Part 10
Sudah tiga hari sejak kebenaran yang diceritakan Mahesa kepada ketiga adiknya, dan sejak saat itu juga hubungan mereka berempat terlihat renggang. Shani, Viny, dan Beby selalu menghindari Mahesa. Sudah tiga hari ini mereka berangkat ke sekolah sepagi mungkin untuk menghindari Mahesa.
Apa yang ditakutkan Mahesa benar-benar terjadi, dan kini ia bingung harus berbuat apa untuk mengembalikan hubungan mereka seperti sebelum adik-adiknya itu mengetahui yang sebenarnya.
Siang ini Mahesa duduk sendirian di dekat perpustakaan kampusnya. Ia hanya diam termenenung, matanya menatap lurus ke arah mahasiswa yang berlalu-lalang tapi pikirannya melayang entah ke mana.
Ambarwati yang baru saja keluar dari perpustakaan bersama sahabatnya tidak sengaja melihat Mahesa.
"Fat, aku ke sana dulu, ya!" Ambarwati pamit kepada sahabatnya untuk mendekati Mahesa, gadis yang bersamanya itu hanya mengangguk.

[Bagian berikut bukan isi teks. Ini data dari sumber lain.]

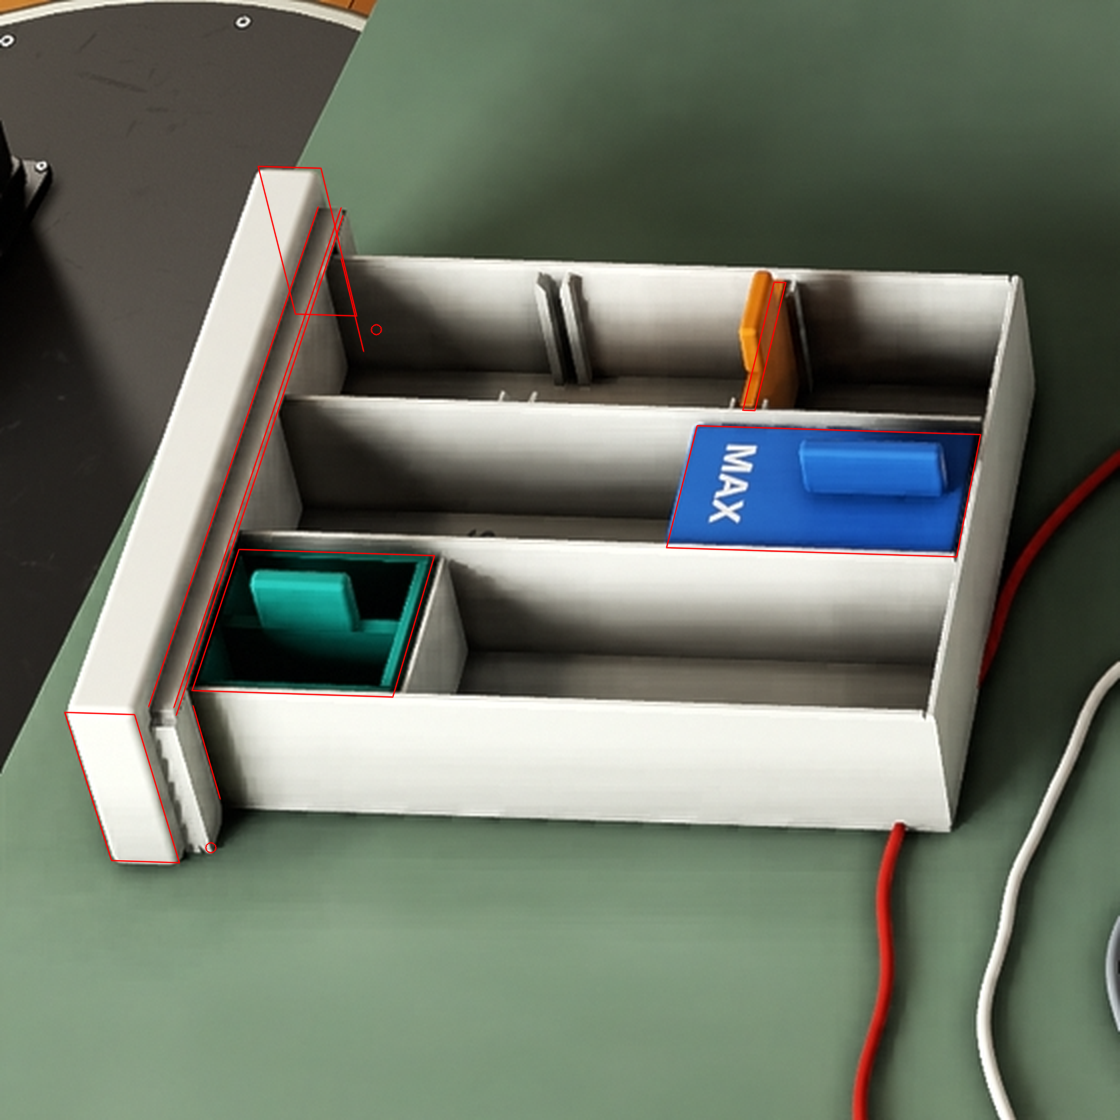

Mahesa tidak menyadari kehadiran Ambarwati yang duduk di sebelahnya. Sebenarnya Ambarwati sudah berkali-kali menegur Mahesa, namun pemuda tampan itu masih saja tidak bergeming dari posisinya.
Ambarwati yang merasa terus diabaikan akhirnya diam saja, hingga Mahesa sendiri yang nanti menyadari keberadaannya. Hampir lima menit berlalu, Mahesa masih tidak menyadari keberadaan Ambarwati.
"Hai Ambar!" sapa Tri yang membuat Mahesa mengernyitkan dahi.
"Eh, Ambar, sejak kapan kamu duduk di situ?" Mahesa kaget karena seingatnya ia hanya duduk sendirian di bangku itu.
"Udah sekitar lima menitan, Kak."
"Maneh mah, ada cewek mencrang kaya gini dianggurin." Tri berdecak melihat kelakuan sahabatnya itu.
Mahesa hanya cengengesan mendengarkan ucapan Tri.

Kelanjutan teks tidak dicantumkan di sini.